The number of unique addresses holding a positive (non-zero) amount of bitcoins has risen to record high, according to on-chain market intelligence firm Glassnode. 

Currently, there are 28,857,843 addresses holding positive balance, up 27 percent from 22,734,626 a year ago. Bitcoin’s price is also reporting a 150 percent gain on a 24-hour basis. 

The cryptocurrency, however, is still down over 50 percent from the record high of $20,000 reached in December 2017. Meanwhile, the number of addresses with positive balances is hovering well above the previous record high of 28,118,737 registered on Jan. 14, 2018. 

The number of addresses with balances of one or more bitcoins has also seen solid growth in the last 12 months. As of January, there were 784,000 addresses holding one or more bitcoins, up nearly 11 percent from 707,000 seen a year ago. The metric has more than doubled since 2015.

Some observers think the rise in the number of non-zero addresses is a sign of increased adoption and distribution. 

"The steady rise is the result of accumulation by retail buyers," Connor Abendschein, crypto research analyst at Digital Assets Data, told CoinDesk. 
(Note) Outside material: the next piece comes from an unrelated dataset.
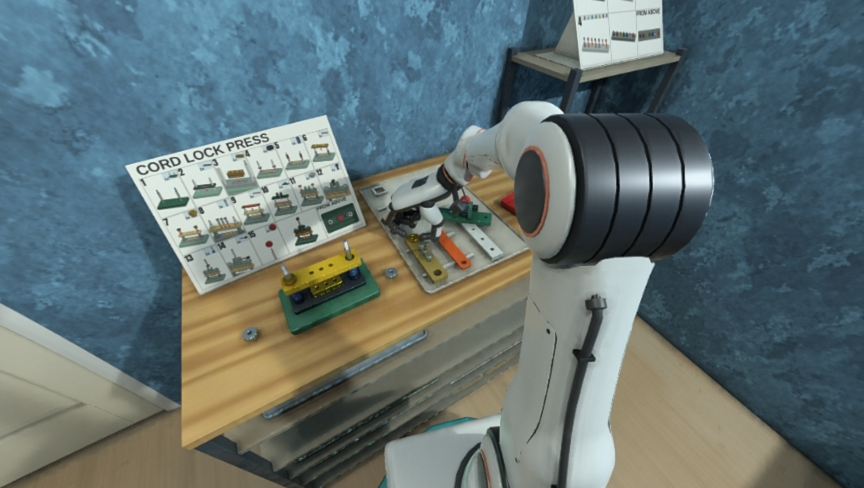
That argument, however, could be criticized on grounds that there is no one-to-one connection between the number of addresses and the number of users. After all, one user can hold more than one bitcoin address. Further, exchanges tend to hold above bitcoins in a number of addresses.


  
Bounce Capped Near $9,750

BTC: Price: $9,740 | Market cap: $177 billion | 24-Hr Volume: $42 billion



Trend: Bullish

Bitcoin defended key average support at $9,400 on Thursday and bounced up to levels above $9,700 earlier Friday. The risks, however, are still skewed in favor of a deeper correction, according to the daily chart. 

To start with, the money flow index, a momentum indicator, which incorporates both prices and trading volumes, has crossed below zero, confirming a bearish reversal for the first time since early January. 

The indicator's bearish turn has reinforced the case for a deeper drop toward $9,100 put forward by Wednesday's big red engulfing candle.

The stalled bounce will likely gather pace if prices find acceptance above the descending 5-day average at $9,760, causing sellers to rethink their bias. 

That said, the cryptocurrency needs to exit the 4-hour chart falling channel with a high volume above $10,000 to revive the immediate bullish bias. 

Note that the broader trend will remain bullish as long as prices are holding above the higher low of $9,075 created on Feb. 4.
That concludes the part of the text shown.